ユーリ・ノルシュテイン展

どうもどうも、みなさん、荒川線に思い入れタップリですね(笑)。ありがとうございます。

GW最後の4日&5日、葉山〜鎌倉あたりをウロウロしてました。宿がいいとこにとれず大船のビジネスホテルに一泊、しかも家族が二部屋に分かれたり。5日は懐かしの友、鎌倉のセッキーの家にいったのだけど、それはまた後ほど写真入りでご報告。

ちょうど葉山にある神奈川県立近代美術館の別館で、ノルシュテインの展覧会をやっててね。ロシアのアニメ作家で、奥さんが絵を描いていて、ダンナはそれを動かしてフィルムに撮影する。なんていうんでしょう、とっても幻想的な、詩的な絵作り、話法で、ちょっと他のアニメとは完全に別格。僕も妻も大好きな人で、特に'79年の「話の話」という30分の作品は、生涯観た全ての映画作品の中のベスト1にしてもいいと思ってるくらい。セリフのない映画なんだけど、本当にいろんなことが詰まっていて、いろんな感情に揺さぶられる映画です。何度観ても、30分間、息が止まりそうになるくらい、食い入るように見てしまう。

これから全国を巡回するんだけど、要するに今までの作品の撮影素材とか、絵コンテとか、絵本用に描いた絵とか、そういうのがズラリ。かなりの物量だったけど、そもそも映画に思い入れのない人にとっては同じような絵や落書きのオンパレード???

でも、すごく良かった。特に「話の話」の部屋はもう……(うちに長年、この作品の絵のリトグラフが一枚飾ってあるんだけど、その原画もあって不思議な気持ち)。撮影素材をこう立体的に並べて、光源なんかも用意してあの映像の世界を再現してるものがいくつかあるんだけど、その重層的な空気感とか光感がもう本当に素晴らしくて。要するに、撮影していたときの撮影台の状態を再現したような……で、一番手前のセルって無数の傷がつけてあるのね、ただただ、雨みたいな角度で。で、ああ、これがピンボケになったときに、あのなんとも言えぬ汚れ感が出るんだなあって。あと、光もその傷で乱反射してからカメラのレンズに入っていくんだね、きっと。とにかくそれに驚いた。
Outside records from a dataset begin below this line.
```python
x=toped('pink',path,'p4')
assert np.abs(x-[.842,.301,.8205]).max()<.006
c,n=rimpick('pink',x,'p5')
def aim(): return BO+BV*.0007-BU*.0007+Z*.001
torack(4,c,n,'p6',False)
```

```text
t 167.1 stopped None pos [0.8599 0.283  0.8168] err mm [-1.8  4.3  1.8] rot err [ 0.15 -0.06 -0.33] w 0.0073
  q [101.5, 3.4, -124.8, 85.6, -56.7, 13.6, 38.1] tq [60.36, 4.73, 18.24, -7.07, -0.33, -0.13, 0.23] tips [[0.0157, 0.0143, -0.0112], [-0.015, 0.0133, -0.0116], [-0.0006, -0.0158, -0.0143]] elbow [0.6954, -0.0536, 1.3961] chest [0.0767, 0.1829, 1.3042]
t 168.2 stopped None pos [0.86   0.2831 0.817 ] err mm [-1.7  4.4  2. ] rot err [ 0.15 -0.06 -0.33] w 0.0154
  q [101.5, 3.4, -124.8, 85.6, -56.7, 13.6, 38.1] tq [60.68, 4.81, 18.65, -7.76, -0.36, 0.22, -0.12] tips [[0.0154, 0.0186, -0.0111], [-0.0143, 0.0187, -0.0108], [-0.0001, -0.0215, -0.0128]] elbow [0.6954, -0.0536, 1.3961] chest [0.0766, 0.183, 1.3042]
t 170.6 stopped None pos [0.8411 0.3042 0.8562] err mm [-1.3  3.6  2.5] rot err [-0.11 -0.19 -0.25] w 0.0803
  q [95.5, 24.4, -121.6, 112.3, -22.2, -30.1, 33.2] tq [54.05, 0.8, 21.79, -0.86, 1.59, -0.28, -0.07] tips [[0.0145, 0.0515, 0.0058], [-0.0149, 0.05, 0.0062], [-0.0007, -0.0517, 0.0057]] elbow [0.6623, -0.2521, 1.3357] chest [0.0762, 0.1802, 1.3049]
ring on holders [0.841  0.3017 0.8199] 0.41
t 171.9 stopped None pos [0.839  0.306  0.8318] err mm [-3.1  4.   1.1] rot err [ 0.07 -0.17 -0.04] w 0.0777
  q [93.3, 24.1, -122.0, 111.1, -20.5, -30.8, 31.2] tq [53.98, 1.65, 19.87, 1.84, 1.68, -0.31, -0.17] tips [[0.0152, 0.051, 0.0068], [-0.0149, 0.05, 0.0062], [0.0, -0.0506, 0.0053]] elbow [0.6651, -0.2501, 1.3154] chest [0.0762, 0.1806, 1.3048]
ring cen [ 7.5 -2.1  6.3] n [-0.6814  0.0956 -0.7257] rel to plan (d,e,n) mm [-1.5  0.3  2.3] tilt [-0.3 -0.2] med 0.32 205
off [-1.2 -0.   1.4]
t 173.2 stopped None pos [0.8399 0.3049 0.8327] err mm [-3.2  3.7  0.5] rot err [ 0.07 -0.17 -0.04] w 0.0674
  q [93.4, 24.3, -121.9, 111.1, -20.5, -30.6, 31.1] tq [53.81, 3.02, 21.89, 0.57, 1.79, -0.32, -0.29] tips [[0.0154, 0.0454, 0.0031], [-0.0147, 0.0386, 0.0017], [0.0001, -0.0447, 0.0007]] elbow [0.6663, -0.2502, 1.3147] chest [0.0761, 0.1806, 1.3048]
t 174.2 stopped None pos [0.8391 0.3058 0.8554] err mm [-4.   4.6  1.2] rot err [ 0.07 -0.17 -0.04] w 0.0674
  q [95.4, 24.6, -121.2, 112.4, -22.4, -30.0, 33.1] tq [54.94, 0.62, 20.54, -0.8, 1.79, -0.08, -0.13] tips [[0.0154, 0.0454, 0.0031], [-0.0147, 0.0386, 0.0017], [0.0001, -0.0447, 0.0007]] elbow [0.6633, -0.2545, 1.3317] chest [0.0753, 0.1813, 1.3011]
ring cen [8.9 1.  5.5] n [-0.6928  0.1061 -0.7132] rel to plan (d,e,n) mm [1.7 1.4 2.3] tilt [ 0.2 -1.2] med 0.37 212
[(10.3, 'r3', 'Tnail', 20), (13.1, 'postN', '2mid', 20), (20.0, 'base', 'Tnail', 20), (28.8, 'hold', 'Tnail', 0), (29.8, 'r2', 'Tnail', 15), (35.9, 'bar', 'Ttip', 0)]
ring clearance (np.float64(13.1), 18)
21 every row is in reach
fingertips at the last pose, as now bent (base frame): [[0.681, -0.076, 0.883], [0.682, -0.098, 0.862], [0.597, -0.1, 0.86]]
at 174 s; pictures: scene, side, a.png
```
でもでも、どんな展示物よりも、小さなTVモニターでほんの抜粋で見せている未完の「外套」のフッテージにはかなわないと思った。やっぱり、この人たち(彼と奥さんと)はアニメになって最高の状態になる人たち。前にも何度も見てるはずなんだけど、改めてスゴイと思った。とにかく何がどうなってるんだか分からないもん。絶対にCGではできないし。横で見ていた小さい子のお母さんが「これはアニメ? アニメ?」と何度も言っていたけれど、その気持ちはよく分かる。

でも、きっと完成はしないんだろうなあ……もう作り始めて30年……すごいよねえ……。